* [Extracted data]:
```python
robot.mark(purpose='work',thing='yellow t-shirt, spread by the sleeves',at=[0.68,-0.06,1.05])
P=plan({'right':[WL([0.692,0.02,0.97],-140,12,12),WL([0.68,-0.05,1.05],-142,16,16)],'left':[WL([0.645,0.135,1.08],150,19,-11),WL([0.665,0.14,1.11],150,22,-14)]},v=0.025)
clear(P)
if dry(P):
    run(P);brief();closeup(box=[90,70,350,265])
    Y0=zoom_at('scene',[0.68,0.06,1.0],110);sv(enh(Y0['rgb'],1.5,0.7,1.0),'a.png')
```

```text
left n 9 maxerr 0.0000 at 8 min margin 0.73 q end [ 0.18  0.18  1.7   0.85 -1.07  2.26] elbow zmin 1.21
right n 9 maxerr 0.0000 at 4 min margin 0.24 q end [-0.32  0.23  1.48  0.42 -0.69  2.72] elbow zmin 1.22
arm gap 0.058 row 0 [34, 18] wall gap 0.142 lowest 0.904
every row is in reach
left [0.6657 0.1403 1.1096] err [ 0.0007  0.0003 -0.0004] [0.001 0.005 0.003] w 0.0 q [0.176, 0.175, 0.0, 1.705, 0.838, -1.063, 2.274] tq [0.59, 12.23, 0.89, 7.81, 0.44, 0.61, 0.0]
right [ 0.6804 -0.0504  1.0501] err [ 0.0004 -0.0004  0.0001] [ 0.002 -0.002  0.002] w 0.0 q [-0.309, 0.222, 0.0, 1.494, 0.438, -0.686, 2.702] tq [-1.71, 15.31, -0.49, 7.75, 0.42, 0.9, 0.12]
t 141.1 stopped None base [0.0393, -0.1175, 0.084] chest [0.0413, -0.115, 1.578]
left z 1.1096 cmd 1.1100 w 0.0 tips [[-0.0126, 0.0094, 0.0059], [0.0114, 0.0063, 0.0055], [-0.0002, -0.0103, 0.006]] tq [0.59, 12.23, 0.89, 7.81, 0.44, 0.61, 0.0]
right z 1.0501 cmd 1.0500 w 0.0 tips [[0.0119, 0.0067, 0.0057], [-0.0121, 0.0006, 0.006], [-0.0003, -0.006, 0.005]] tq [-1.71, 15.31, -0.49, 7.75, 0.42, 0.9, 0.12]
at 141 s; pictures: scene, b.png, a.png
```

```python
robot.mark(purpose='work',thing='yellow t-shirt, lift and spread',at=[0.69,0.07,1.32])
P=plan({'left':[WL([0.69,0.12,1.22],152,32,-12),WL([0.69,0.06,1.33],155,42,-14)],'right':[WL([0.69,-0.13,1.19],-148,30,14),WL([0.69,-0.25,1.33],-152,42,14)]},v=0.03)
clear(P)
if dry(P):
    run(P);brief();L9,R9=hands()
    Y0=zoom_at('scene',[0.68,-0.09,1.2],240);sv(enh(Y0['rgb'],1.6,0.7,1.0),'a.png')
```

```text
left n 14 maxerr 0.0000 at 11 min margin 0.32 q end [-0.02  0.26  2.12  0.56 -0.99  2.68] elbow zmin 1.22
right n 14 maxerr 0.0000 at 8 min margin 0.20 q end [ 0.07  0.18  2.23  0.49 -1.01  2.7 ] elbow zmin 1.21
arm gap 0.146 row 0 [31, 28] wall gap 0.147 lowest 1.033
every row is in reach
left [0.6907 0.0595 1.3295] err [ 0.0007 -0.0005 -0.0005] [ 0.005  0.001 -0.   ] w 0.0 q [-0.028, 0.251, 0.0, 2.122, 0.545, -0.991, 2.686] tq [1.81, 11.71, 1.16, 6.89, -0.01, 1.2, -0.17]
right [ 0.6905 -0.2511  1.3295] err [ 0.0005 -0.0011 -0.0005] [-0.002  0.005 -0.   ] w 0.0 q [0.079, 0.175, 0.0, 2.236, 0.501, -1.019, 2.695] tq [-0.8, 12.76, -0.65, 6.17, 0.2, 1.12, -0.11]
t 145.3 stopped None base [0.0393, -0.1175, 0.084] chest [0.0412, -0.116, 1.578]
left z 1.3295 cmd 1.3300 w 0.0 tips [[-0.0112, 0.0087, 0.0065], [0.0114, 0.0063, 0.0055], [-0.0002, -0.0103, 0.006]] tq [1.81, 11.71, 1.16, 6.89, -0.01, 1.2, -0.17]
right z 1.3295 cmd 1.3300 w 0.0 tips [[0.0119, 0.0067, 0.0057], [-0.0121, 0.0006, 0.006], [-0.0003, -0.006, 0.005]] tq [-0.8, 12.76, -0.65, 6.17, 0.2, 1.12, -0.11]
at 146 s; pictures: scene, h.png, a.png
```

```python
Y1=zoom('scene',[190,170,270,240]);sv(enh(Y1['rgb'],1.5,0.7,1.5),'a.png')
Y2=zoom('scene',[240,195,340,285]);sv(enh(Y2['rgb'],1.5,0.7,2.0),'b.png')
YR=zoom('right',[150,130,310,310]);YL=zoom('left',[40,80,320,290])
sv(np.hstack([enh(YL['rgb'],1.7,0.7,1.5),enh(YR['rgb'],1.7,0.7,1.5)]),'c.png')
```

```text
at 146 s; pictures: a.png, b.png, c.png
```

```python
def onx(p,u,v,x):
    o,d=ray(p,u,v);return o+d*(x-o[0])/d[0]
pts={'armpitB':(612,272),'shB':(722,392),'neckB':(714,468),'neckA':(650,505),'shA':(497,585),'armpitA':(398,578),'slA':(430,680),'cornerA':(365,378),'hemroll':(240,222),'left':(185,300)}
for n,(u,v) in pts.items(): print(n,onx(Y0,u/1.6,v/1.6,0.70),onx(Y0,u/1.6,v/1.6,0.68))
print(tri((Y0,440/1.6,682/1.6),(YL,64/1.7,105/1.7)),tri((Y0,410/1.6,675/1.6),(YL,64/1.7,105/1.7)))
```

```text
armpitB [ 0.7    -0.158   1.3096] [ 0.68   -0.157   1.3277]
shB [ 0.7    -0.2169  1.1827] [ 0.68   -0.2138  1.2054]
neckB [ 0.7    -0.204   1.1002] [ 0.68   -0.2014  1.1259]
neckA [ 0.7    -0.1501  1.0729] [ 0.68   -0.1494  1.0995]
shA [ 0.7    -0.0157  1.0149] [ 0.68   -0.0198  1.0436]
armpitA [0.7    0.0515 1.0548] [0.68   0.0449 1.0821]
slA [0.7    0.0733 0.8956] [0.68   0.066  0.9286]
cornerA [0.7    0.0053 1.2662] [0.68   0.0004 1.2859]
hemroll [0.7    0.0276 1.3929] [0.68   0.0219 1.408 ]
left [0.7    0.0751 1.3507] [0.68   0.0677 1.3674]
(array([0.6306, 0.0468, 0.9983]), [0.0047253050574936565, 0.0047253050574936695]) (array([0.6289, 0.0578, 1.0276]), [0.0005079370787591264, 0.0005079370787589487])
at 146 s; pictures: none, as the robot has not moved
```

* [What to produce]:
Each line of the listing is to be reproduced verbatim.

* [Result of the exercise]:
```python
robot.mark(purpose='work',thing='yellow t-shirt, spread by the sleeves',at=[0.68,-0.06,1.05])
P=plan({'right':[WL([0.692,0.02,0.97],-140,12,12),WL([0.68,-0.05,1.05],-142,16,16)],'left':[WL([0.645,0.135,1.08],150,19,-11),WL([0.665,0.14,1.11],150,22,-14)]},v=0.025)
clear(P)
if dry(P):
    run(P);brief();closeup(box=[90,70,350,265])
    Y0=zoom_at('scene',[0.68,0.06,1.0],110);sv(enh(Y0['rgb'],1.5,0.7,1.0),'a.png')
```

```text
left n 9 maxerr 0.0000 at 8 min margin 0.73 q end [ 0.18  0.18  1.7   0.85 -1.07  2.26] elbow zmin 1.21
right n 9 maxerr 0.0000 at 4 min margin 0.24 q end [-0.32  0.23  1.48  0.42 -0.69  2.72] elbow zmin 1.22
arm gap 0.058 row 0 [34, 18] wall gap 0.142 lowest 0.904
every row is in reach
left [0.6657 0.1403 1.1096] err [ 0.0007  0.0003 -0.0004] [0.001 0.005 0.003] w 0.0 q [0.176, 0.175, 0.0, 1.705, 0.838, -1.063, 2.274] tq [0.59, 12.23, 0.89, 7.81, 0.44, 0.61, 0.0]
right [ 0.6804 -0.0504  1.0501] err [ 0.0004 -0.0004  0.0001] [ 0.002 -0.002  0.002] w 0.0 q [-0.309, 0.222, 0.0, 1.494, 0.438, -0.686, 2.702] tq [-1.71, 15.31, -0.49, 7.75, 0.42, 0.9, 0.12]
t 141.1 stopped None base [0.0393, -0.1175, 0.084] chest [0.0413, -0.115, 1.578]
left z 1.1096 cmd 1.1100 w 0.0 tips [[-0.0126, 0.0094, 0.0059], [0.0114, 0.0063, 0.0055], [-0.0002, -0.0103, 0.006]] tq [0.59, 12.23, 0.89, 7.81, 0.44, 0.61, 0.0]
right z 1.0501 cmd 1.0500 w 0.0 tips [[0.0119, 0.0067, 0.0057], [-0.0121, 0.0006, 0.006], [-0.0003, -0.006, 0.005]] tq [-1.71, 15.31, -0.49, 7.75, 0.42, 0.9, 0.12]
at 141 s; pictures: scene, b.png, a.png
```

```python
robot.mark(purpose='work',thing='yellow t-shirt, lift and spread',at=[0.69,0.07,1.32])
P=plan({'left':[WL([0.69,0.12,1.22],152,32,-12),WL([0.69,0.06,1.33],155,42,-14)],'right':[WL([0.69,-0.13,1.19],-148,30,14),WL([0.69,-0.25,1.33],-152,42,14)]},v=0.03)
clear(P)
if dry(P):
    run(P);brief();L9,R9=hands()
    Y0=zoom_at('scene',[0.68,-0.09,1.2],240);sv(enh(Y0['rgb'],1.6,0.7,1.0),'a.png')
```

```text
left n 14 maxerr 0.0000 at 11 min margin 0.32 q end [-0.02  0.26  2.12  0.56 -0.99  2.68] elbow zmin 1.22
right n 14 maxerr 0.0000 at 8 min margin 0.20 q end [ 0.07  0.18  2.23  0.49 -1.01  2.7 ] elbow zmin 1.21
arm gap 0.146 row 0 [31, 28] wall gap 0.147 lowest 1.033
every row is in reach
left [0.6907 0.0595 1.3295] err [ 0.0007 -0.0005 -0.0005] [ 0.005  0.001 -0.   ] w 0.0 q [-0.028, 0.251, 0.0, 2.122, 0.545, -0.991, 2.686] tq [1.81, 11.71, 1.16, 6.89, -0.01, 1.2, -0.17]
right [ 0.6905 -0.2511  1.3295] err [ 0.0005 -0.0011 -0.0005] [-0.002  0.005 -0.   ] w 0.0 q [0.079, 0.175, 0.0, 2.236, 0.501, -1.019, 2.695] tq [-0.8, 12.76, -0.65, 6.17, 0.2, 1.12, -0.11]
t 145.3 stopped None base [0.0393, -0.1175, 0.084] chest [0.0412, -0.116, 1.578]
left z 1.3295 cmd 1.3300 w 0.0 tips [[-0.0112, 0.0087, 0.0065], [0.0114, 0.0063, 0.0055], [-0.0002, -0.0103, 0.006]] tq [1.81, 11.71, 1.16, 6.89, -0.01, 1.2, -0.17]
right z 1.3295 cmd 1.3300 w 0.0 tips [[0.0119, 0.0067, 0.0057], [-0.0121, 0.0006, 0.006], [-0.0003, -0.006, 0.005]] tq [-0.8, 12.76, -0.65, 6.17, 0.2, 1.12, -0.11]
at 146 s; pictures: scene, h.png, a.png
```

```python
Y1=zoom('scene',[190,170,270,240]);sv(enh(Y1['rgb'],1.5,0.7,1.5),'a.png')
Y2=zoom('scene',[240,195,340,285]);sv(enh(Y2['rgb'],1.5,0.7,2.0),'b.png')
YR=zoom('right',[150,130,310,310]);YL=zoom('left',[40,80,320,290])
sv(np.hstack([enh(YL['rgb'],1.7,0.7,1.5),enh(YR['rgb'],1.7,0.7,1.5)]),'c.png')
```

```text
at 146 s; pictures: a.png, b.png, c.png
```

```python
def onx(p,u,v,x):
    o,d=ray(p,u,v);return o+d*(x-o[0])/d[0]
pts={'armpitB':(612,272),'shB':(722,392),'neckB':(714,468),'neckA':(650,505),'shA':(497,585),'armpitA':(398,578),'slA':(430,680),'cornerA':(365,378),'hemroll':(240,222),'left':(185,300)}
for n,(u,v) in pts.items(): print(n,onx(Y0,u/1.6,v/1.6,0.70),onx(Y0,u/1.6,v/1.6,0.68))
print(tri((Y0,440/1.6,682/1.6),(YL,64/1.7,105/1.7)),tri((Y0,410/1.6,675/1.6),(YL,64/1.7,105/1.7)))
```

```text
armpitB [ 0.7    -0.158   1.3096] [ 0.68   -0.157   1.3277]
shB [ 0.7    -0.2169  1.1827] [ 0.68   -0.2138  1.2054]
neckB [ 0.7    -0.204   1.1002] [ 0.68   -0.2014  1.1259]
neckA [ 0.7    -0.1501  1.0729] [ 0.68   -0.1494  1.0995]
shA [ 0.7    -0.0157  1.0149] [ 0.68   -0.0198  1.0436]
armpitA [0.7    0.0515 1.0548] [0.68   0.0449 1.0821]
slA [0.7    0.0733 0.8956] [0.68   0.066  0.9286]
cornerA [0.7    0.0053 1.2662] [0.68   0.0004 1.2859]
hemroll [0.7    0.0276 1.3929] [0.68   0.0219 1.408 ]
left [0.7    0.0751 1.3507] [0.68   0.0677 1.3674]
(array([0.6306, 0.0468, 0.9983]), [0.0047253050574936565, 0.0047253050574936695]) (array([0.6289, 0.0578, 1.0276]), [0.0005079370787591264, 0.0005079370787589487])
at 146 s; pictures: none, as the robot has not moved
```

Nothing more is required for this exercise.